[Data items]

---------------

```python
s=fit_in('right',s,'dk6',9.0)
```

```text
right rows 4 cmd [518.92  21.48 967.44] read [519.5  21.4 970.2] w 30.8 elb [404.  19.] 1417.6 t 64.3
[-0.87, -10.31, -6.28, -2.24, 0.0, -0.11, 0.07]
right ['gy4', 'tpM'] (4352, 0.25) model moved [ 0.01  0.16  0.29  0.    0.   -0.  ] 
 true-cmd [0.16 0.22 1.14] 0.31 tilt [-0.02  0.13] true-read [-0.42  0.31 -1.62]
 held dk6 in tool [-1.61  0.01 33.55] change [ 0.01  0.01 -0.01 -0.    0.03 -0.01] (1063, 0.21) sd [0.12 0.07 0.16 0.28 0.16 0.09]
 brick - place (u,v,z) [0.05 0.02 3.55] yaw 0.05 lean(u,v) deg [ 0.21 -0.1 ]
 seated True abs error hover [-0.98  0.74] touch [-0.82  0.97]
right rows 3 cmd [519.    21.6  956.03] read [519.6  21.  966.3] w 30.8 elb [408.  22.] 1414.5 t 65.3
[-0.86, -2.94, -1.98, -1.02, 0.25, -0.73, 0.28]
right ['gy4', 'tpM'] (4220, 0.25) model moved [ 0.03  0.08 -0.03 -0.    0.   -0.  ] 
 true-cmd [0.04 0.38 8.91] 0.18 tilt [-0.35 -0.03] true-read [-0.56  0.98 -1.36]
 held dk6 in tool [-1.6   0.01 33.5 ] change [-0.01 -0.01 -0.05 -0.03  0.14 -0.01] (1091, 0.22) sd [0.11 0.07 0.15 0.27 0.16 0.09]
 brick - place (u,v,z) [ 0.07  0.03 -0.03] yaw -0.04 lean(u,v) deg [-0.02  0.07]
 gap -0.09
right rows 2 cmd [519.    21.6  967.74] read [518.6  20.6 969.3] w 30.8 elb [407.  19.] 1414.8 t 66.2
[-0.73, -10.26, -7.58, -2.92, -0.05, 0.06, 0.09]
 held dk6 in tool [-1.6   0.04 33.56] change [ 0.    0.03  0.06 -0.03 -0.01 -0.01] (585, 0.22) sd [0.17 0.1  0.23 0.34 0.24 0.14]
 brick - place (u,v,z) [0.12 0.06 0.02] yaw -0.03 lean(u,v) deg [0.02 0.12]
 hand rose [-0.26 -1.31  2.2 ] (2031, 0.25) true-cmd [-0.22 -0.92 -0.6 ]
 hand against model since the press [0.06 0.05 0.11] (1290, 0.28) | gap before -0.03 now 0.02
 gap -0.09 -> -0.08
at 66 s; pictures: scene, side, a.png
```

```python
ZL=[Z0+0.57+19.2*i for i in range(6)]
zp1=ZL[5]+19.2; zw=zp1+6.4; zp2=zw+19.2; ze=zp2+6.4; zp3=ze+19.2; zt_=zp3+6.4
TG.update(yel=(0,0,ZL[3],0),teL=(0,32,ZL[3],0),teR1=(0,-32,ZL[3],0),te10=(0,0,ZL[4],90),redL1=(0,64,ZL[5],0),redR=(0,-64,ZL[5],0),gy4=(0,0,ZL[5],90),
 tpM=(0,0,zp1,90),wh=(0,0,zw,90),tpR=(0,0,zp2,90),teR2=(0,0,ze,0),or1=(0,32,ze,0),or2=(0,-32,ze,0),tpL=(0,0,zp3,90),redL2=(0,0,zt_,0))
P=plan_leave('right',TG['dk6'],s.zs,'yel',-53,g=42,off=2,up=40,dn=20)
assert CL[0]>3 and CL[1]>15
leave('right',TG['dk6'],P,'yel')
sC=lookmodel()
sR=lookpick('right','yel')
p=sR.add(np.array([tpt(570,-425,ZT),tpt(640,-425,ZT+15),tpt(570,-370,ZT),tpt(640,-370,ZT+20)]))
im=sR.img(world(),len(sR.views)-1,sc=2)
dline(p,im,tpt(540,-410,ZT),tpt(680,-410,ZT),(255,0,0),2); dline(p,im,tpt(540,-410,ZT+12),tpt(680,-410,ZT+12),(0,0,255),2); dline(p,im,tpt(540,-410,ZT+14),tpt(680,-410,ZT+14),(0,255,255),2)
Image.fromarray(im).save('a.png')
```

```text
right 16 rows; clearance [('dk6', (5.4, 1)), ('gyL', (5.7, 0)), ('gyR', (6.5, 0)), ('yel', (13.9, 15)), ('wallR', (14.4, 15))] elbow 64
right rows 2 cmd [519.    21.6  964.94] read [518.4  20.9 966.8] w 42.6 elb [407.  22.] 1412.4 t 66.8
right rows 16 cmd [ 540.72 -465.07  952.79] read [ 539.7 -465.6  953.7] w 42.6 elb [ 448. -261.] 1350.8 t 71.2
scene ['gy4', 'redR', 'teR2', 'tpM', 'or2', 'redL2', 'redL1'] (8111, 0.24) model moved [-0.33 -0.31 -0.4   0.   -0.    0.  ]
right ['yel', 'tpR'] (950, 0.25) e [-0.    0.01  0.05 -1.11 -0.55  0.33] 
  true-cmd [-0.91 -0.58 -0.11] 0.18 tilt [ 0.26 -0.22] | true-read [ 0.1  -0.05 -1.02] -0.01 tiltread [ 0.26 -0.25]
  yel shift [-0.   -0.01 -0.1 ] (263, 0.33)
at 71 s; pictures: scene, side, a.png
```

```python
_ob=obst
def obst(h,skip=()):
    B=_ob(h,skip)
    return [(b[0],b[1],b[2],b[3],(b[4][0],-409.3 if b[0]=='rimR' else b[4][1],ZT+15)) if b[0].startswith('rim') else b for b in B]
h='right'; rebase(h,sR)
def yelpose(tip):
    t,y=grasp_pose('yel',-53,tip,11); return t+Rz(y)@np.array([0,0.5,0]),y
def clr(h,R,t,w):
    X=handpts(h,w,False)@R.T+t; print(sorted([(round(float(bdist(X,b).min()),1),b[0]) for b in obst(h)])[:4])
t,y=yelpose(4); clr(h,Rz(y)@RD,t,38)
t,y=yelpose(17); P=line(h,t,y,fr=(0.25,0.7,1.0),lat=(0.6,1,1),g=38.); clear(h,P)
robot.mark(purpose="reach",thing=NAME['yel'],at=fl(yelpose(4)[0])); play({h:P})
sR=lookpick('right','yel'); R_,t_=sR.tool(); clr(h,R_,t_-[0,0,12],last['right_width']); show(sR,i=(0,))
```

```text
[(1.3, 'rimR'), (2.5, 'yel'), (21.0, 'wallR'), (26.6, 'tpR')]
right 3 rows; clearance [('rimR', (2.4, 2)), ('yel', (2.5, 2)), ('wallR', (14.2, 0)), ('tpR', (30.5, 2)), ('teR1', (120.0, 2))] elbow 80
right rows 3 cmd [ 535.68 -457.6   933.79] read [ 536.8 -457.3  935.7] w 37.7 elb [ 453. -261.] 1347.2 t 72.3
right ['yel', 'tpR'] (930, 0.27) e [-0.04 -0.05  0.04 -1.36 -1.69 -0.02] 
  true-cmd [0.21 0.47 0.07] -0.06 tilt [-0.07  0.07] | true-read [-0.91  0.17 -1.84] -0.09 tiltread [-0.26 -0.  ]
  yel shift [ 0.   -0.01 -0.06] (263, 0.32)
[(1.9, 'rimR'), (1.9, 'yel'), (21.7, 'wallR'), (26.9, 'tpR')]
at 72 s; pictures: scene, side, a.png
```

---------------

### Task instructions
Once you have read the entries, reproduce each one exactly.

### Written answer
```python
s=fit_in('right',s,'dk6',9.0)
```

```text
right rows 4 cmd [518.92  21.48 967.44] read [519.5  21.4 970.2] w 30.8 elb [404.  19.] 1417.6 t 64.3
[-0.87, -10.31, -6.28, -2.24, 0.0, -0.11, 0.07]
right ['gy4', 'tpM'] (4352, 0.25) model moved [ 0.01  0.16  0.29  0.    0.   -0.  ] 
 true-cmd [0.16 0.22 1.14] 0.31 tilt [-0.02  0.13] true-read [-0.42  0.31 -1.62]
 held dk6 in tool [-1.61  0.01 33.55] change [ 0.01  0.01 -0.01 -0.    0.03 -0.01] (1063, 0.21) sd [0.12 0.07 0.16 0.28 0.16 0.09]
 brick - place (u,v,z) [0.05 0.02 3.55] yaw 0.05 lean(u,v) deg [ 0.21 -0.1 ]
 seated True abs error hover [-0.98  0.74] touch [-0.82  0.97]
right rows 3 cmd [519.    21.6  956.03] read [519.6  21.  966.3] w 30.8 elb [408.  22.] 1414.5 t 65.3
[-0.86, -2.94, -1.98, -1.02, 0.25, -0.73, 0.28]
right ['gy4', 'tpM'] (4220, 0.25) model moved [ 0.03  0.08 -0.03 -0.    0.   -0.  ] 
 true-cmd [0.04 0.38 8.91] 0.18 tilt [-0.35 -0.03] true-read [-0.56  0.98 -1.36]
 held dk6 in tool [-1.6   0.01 33.5 ] change [-0.01 -0.01 -0.05 -0.03  0.14 -0.01] (1091, 0.22) sd [0.11 0.07 0.15 0.27 0.16 0.09]
 brick - place (u,v,z) [ 0.07  0.03 -0.03] yaw -0.04 lean(u,v) deg [-0.02  0.07]
 gap -0.09
right rows 2 cmd [519.    21.6  967.74] read [518.6  20.6 969.3] w 30.8 elb [407.  19.] 1414.8 t 66.2
[-0.73, -10.26, -7.58, -2.92, -0.05, 0.06, 0.09]
 held dk6 in tool [-1.6   0.04 33.56] change [ 0.    0.03  0.06 -0.03 -0.01 -0.01] (585, 0.22) sd [0.17 0.1  0.23 0.34 0.24 0.14]
 brick - place (u,v,z) [0.12 0.06 0.02] yaw -0.03 lean(u,v) deg [0.02 0.12]
 hand rose [-0.26 -1.31  2.2 ] (2031, 0.25) true-cmd [-0.22 -0.92 -0.6 ]
 hand against model since the press [0.06 0.05 0.11] (1290, 0.28) | gap before -0.03 now 0.02
 gap -0.09 -> -0.08
at 66 s; pictures: scene, side, a.png
```

```python
ZL=[Z0+0.57+19.2*i for i in range(6)]
zp1=ZL[5]+19.2; zw=zp1+6.4; zp2=zw+19.2; ze=zp2+6.4; zp3=ze+19.2; zt_=zp3+6.4
TG.update(yel=(0,0,ZL[3],0),teL=(0,32,ZL[3],0),teR1=(0,-32,ZL[3],0),te10=(0,0,ZL[4],90),redL1=(0,64,ZL[5],0),redR=(0,-64,ZL[5],0),gy4=(0,0,ZL[5],90),
 tpM=(0,0,zp1,90),wh=(0,0,zw,90),tpR=(0,0,zp2,90),teR2=(0,0,ze,0),or1=(0,32,ze,0),or2=(0,-32,ze,0),tpL=(0,0,zp3,90),redL2=(0,0,zt_,0))
P=plan_leave('right',TG['dk6'],s.zs,'yel',-53,g=42,off=2,up=40,dn=20)
assert CL[0]>3 and CL[1]>15
leave('right',TG['dk6'],P,'yel')
sC=lookmodel()
sR=lookpick('right','yel')
p=sR.add(np.array([tpt(570,-425,ZT),tpt(640,-425,ZT+15),tpt(570,-370,ZT),tpt(640,-370,ZT+20)]))
im=sR.img(world(),len(sR.views)-1,sc=2)
dline(p,im,tpt(540,-410,ZT),tpt(680,-410,ZT),(255,0,0),2); dline(p,im,tpt(540,-410,ZT+12),tpt(680,-410,ZT+12),(0,0,255),2); dline(p,im,tpt(540,-410,ZT+14),tpt(680,-410,ZT+14),(0,255,255),2)
Image.fromarray(im).save('a.png')
```

```text
right 16 rows; clearance [('dk6', (5.4, 1)), ('gyL', (5.7, 0)), ('gyR', (6.5, 0)), ('yel', (13.9, 15)), ('wallR', (14.4, 15))] elbow 64
right rows 2 cmd [519.    21.6  964.94] read [518.4  20.9 966.8] w 42.6 elb [407.  22.] 1412.4 t 66.8
right rows 16 cmd [ 540.72 -465.07  952.79] read [ 539.7 -465.6  953.7] w 42.6 elb [ 448. -261.] 1350.8 t 71.2
scene ['gy4', 'redR', 'teR2', 'tpM', 'or2', 'redL2', 'redL1'] (8111, 0.24) model moved [-0.33 -0.31 -0.4   0.   -0.    0.  ]
right ['yel', 'tpR'] (950, 0.25) e [-0.    0.01  0.05 -1.11 -0.55  0.33] 
  true-cmd [-0.91 -0.58 -0.11] 0.18 tilt [ 0.26 -0.22] | true-read [ 0.1  -0.05 -1.02] -0.01 tiltread [ 0.26 -0.25]
  yel shift [-0.   -0.01 -0.1 ] (263, 0.33)
at 71 s; pictures: scene, side, a.png
```

```python
_ob=obst
def obst(h,skip=()):
    B=_ob(h,skip)
    return [(b[0],b[1],b[2],b[3],(b[4][0],-409.3 if b[0]=='rimR' else b[4][1],ZT+15)) if b[0].startswith('rim') else b for b in B]
h='right'; rebase(h,sR)
def yelpose(tip):
    t,y=grasp_pose('yel',-53,tip,11); return t+Rz(y)@np.array([0,0.5,0]),y
def clr(h,R,t,w):
    X=handpts(h,w,False)@R.T+t; print(sorted([(round(float(bdist(X,b).min()),1),b[0]) for b in obst(h)])[:4])
t,y=yelpose(4); clr(h,Rz(y)@RD,t,38)
t,y=yelpose(17); P=line(h,t,y,fr=(0.25,0.7,1.0),lat=(0.6,1,1),g=38.); clear(h,P)
robot.mark(purpose="reach",thing=NAME['yel'],at=fl(yelpose(4)[0])); play({h:P})
sR=lookpick('right','yel'); R_,t_=sR.tool(); clr(h,R_,t_-[0,0,12],last['right_width']); show(sR,i=(0,))
```

```text
[(1.3, 'rimR'), (2.5, 'yel'), (21.0, 'wallR'), (26.6, 'tpR')]
right 3 rows; clearance [('rimR', (2.4, 2)), ('yel', (2.5, 2)), ('wallR', (14.2, 0)), ('tpR', (30.5, 2)), ('teR1', (120.0, 2))] elbow 80
right rows 3 cmd [ 535.68 -457.6   933.79] read [ 536.8 -457.3  935.7] w 37.7 elb [ 453. -261.] 1347.2 t 72.3
right ['yel', 'tpR'] (930, 0.27) e [-0.04 -0.05  0.04 -1.36 -1.69 -0.02] 
  true-cmd [0.21 0.47 0.07] -0.06 tilt [-0.07  0.07] | true-read [-0.91  0.17 -1.84] -0.09 tiltread [-0.26 -0.  ]
  yel shift [ 0.   -0.01 -0.06] (263, 0.32)
[(1.9, 'rimR'), (1.9, 'yel'), (21.7, 'wallR'), (26.9, 'tpR')]
at 72 s; pictures: scene, side, a.png
```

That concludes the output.